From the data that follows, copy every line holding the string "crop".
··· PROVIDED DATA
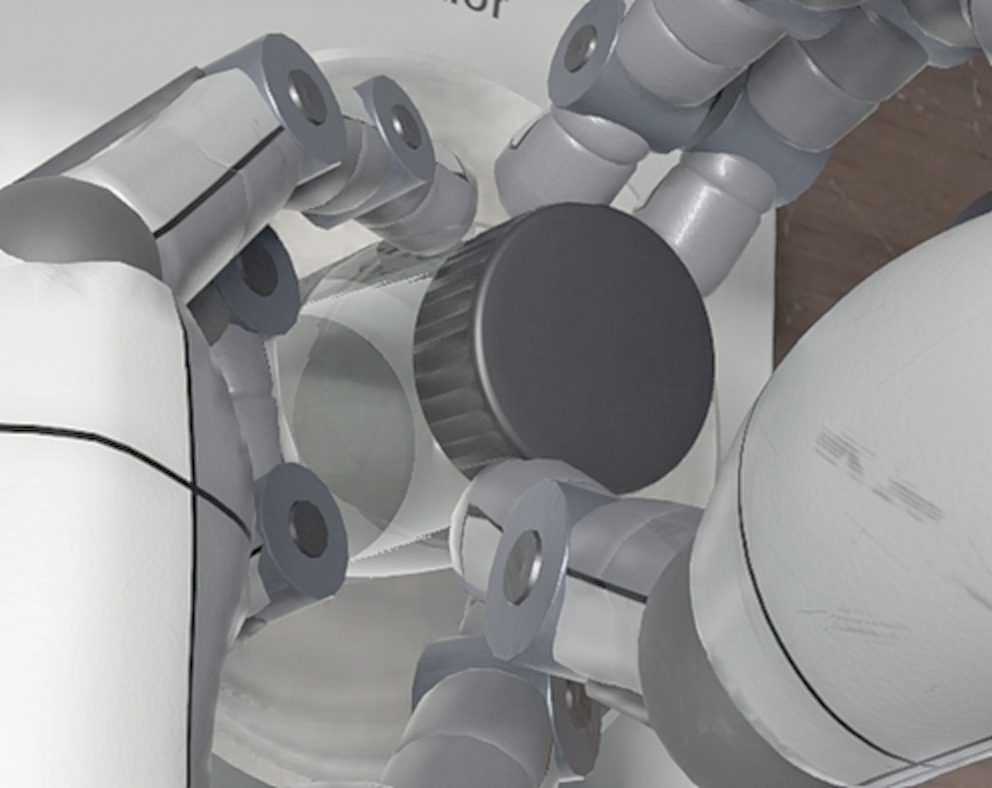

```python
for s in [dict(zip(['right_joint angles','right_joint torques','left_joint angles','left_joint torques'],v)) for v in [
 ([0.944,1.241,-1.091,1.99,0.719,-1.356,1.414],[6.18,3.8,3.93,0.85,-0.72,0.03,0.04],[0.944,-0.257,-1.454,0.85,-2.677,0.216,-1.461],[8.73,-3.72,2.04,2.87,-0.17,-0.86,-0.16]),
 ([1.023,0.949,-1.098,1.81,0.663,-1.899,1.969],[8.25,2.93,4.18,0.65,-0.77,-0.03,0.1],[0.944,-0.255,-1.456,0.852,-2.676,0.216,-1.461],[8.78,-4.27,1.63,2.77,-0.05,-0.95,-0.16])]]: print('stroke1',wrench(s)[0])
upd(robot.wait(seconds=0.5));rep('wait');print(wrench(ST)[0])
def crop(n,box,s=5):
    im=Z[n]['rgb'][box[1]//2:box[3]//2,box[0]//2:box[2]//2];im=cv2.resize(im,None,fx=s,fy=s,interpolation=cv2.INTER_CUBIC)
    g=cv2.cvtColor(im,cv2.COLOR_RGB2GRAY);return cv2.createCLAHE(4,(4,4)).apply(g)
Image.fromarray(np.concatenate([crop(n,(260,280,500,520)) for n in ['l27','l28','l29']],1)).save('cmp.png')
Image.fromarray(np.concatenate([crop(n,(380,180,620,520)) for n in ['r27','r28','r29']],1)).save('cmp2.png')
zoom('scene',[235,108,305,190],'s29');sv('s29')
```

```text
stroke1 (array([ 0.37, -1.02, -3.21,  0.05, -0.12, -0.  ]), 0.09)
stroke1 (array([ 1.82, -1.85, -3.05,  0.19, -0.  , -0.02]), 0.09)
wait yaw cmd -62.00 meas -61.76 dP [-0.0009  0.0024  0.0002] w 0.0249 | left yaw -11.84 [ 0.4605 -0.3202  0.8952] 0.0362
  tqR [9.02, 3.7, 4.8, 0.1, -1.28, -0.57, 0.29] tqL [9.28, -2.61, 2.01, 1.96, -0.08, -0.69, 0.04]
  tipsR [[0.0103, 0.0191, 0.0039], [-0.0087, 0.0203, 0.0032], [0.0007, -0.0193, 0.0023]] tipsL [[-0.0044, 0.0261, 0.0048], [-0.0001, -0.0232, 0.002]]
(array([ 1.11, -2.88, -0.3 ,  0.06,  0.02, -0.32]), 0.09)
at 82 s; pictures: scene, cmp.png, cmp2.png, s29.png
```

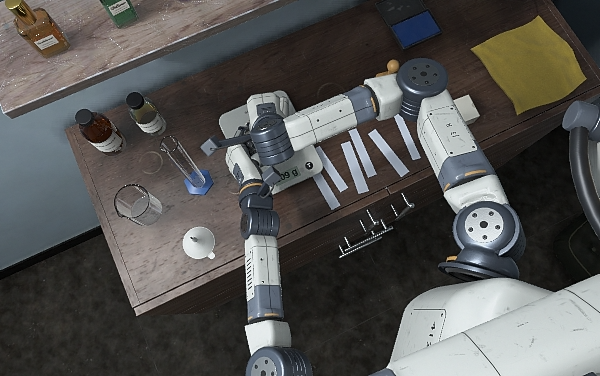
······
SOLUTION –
def crop(n,box,s=5):
Image.fromarray(np.concatenate([crop(n,(260,280,500,520)) for n in ['l27','l28','l29']],1)).save('cmp.png')
Image.fromarray(np.concatenate([crop(n,(380,180,620,520)) for n in ['r27','r28','r29']],1)).save('cmp2.png')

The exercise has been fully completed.